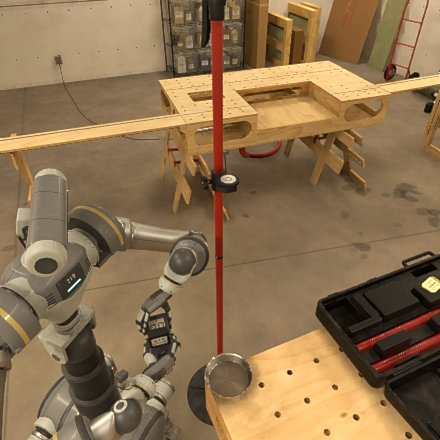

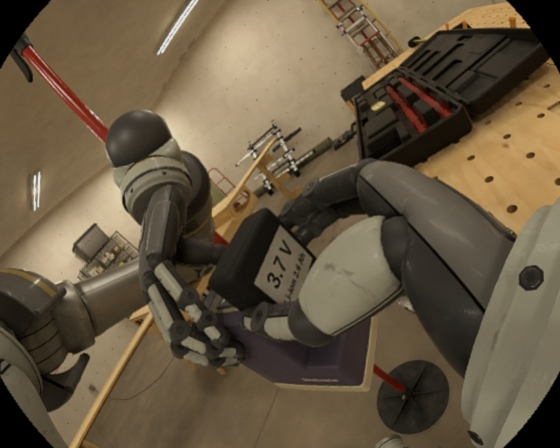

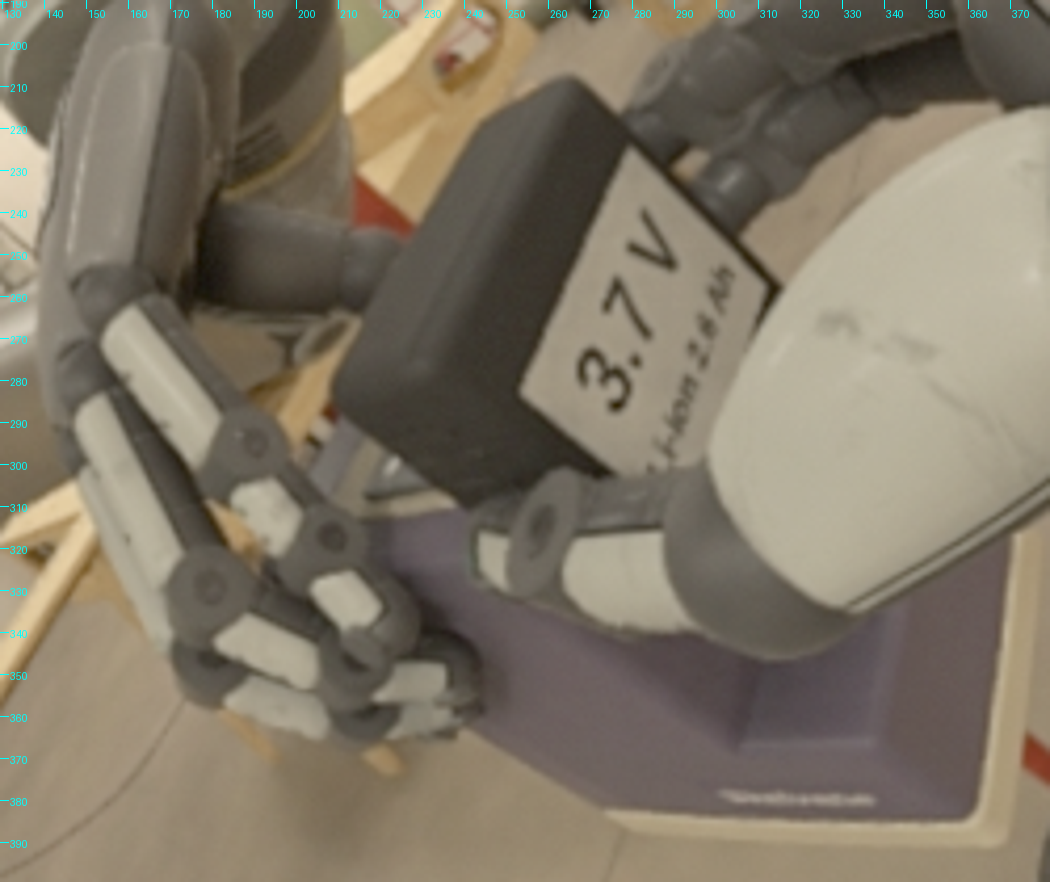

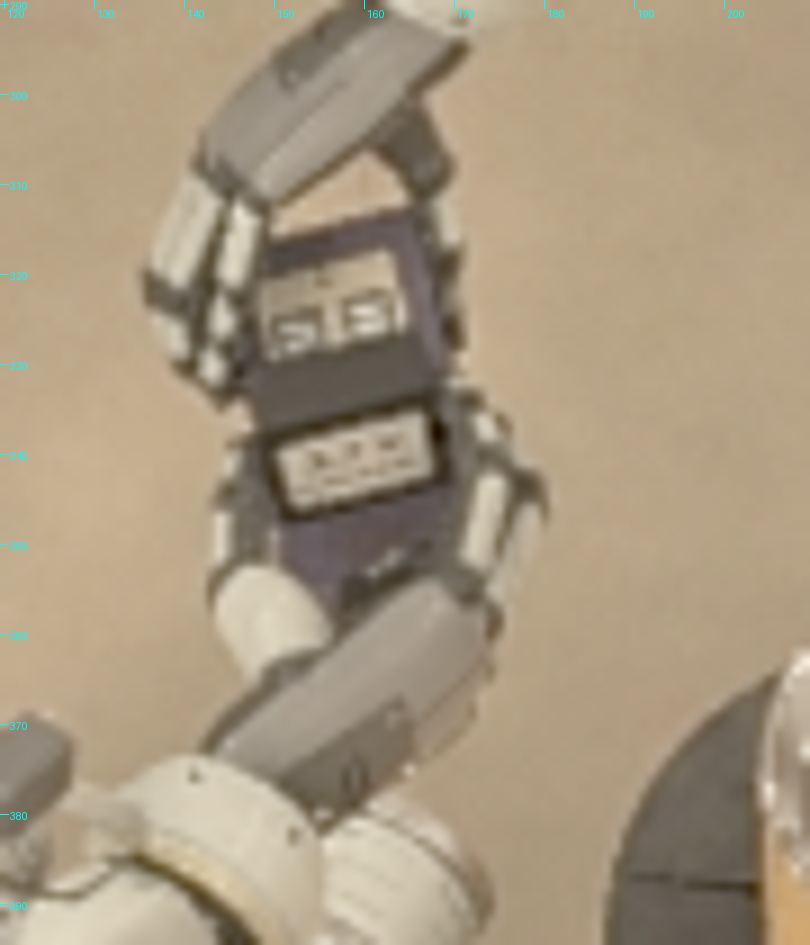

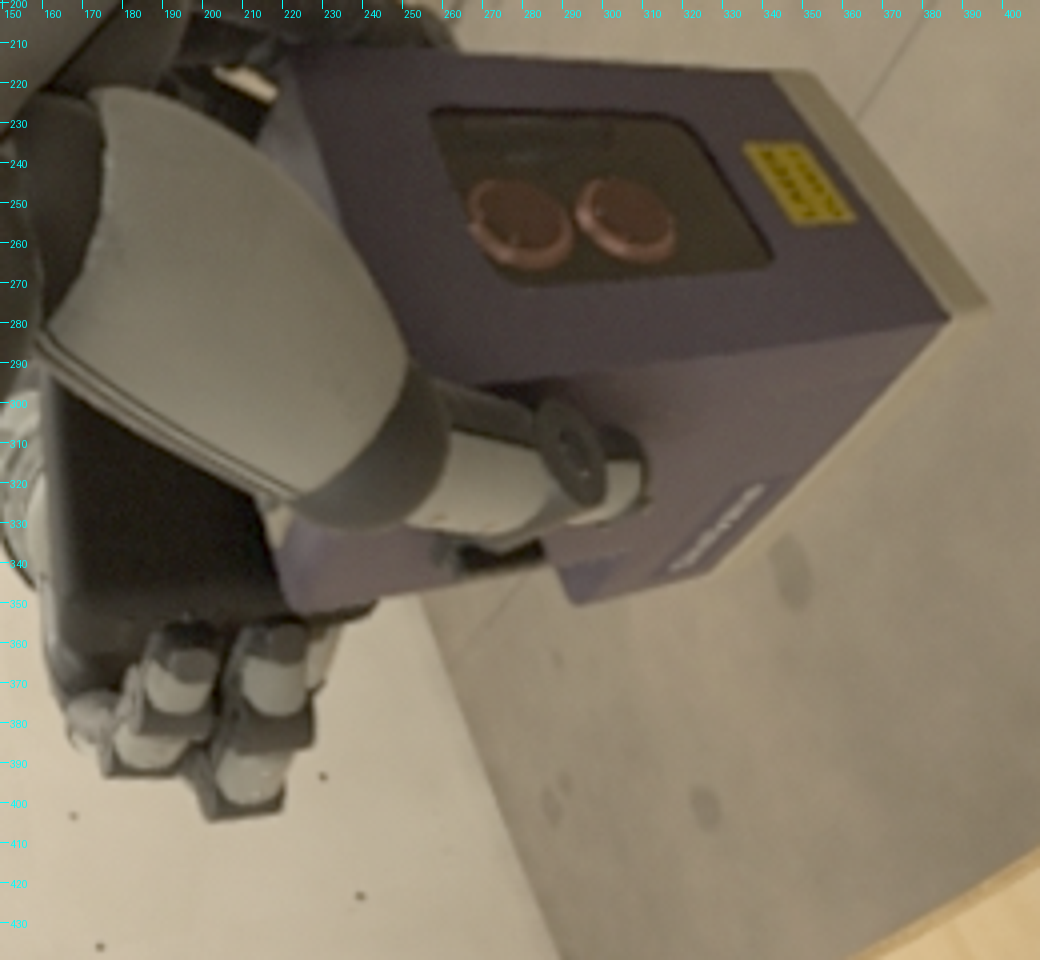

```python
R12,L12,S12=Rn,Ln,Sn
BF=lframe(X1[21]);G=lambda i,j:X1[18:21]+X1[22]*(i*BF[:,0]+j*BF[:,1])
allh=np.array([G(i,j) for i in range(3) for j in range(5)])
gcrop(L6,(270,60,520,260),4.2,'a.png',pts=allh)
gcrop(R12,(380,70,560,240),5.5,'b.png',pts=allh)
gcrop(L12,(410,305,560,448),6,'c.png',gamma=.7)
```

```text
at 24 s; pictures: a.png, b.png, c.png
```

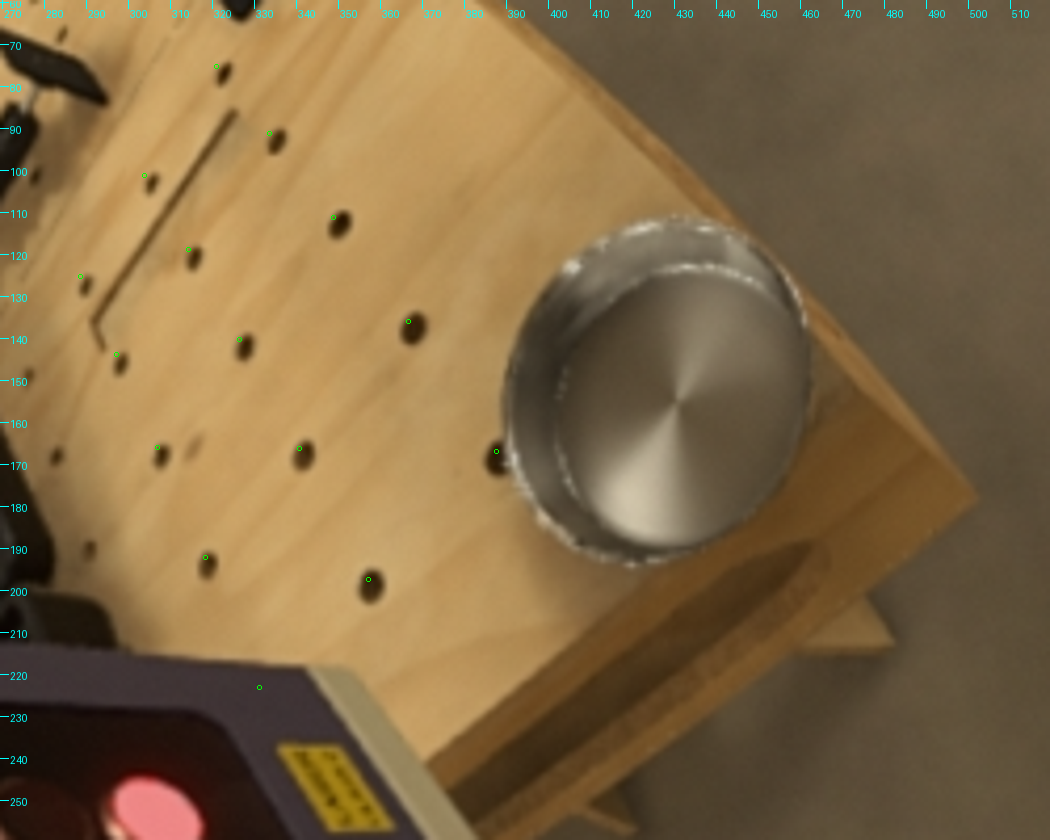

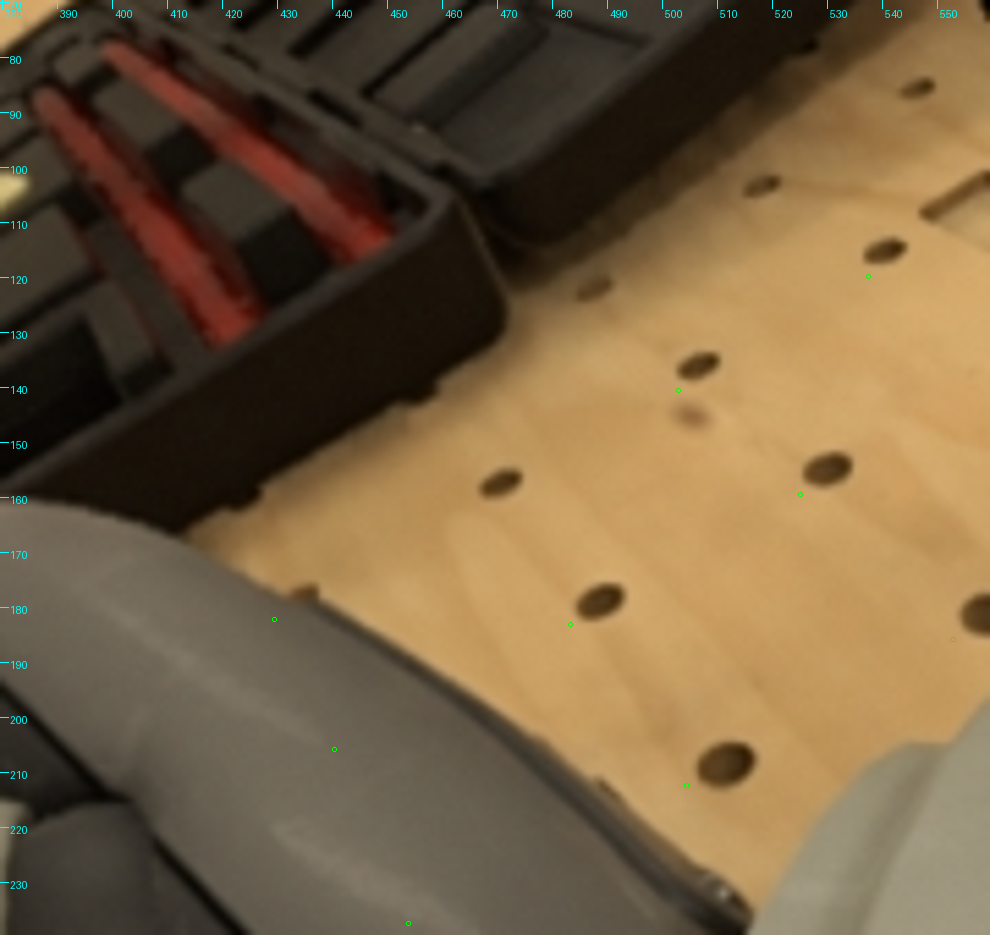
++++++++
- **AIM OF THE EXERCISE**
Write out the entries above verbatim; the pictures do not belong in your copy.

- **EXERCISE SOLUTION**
```python
R12,L12,S12=Rn,Ln,Sn
BF=lframe(X1[21]);G=lambda i,j:X1[18:21]+X1[22]*(i*BF[:,0]+j*BF[:,1])
allh=np.array([G(i,j) for i in range(3) for j in range(5)])
gcrop(L6,(270,60,520,260),4.2,'a.png',pts=allh)
gcrop(R12,(380,70,560,240),5.5,'b.png',pts=allh)
gcrop(L12,(410,305,560,448),6,'c.png',gamma=.7)
```

```text
at 24 s; pictures: a.png, b.png, c.png
```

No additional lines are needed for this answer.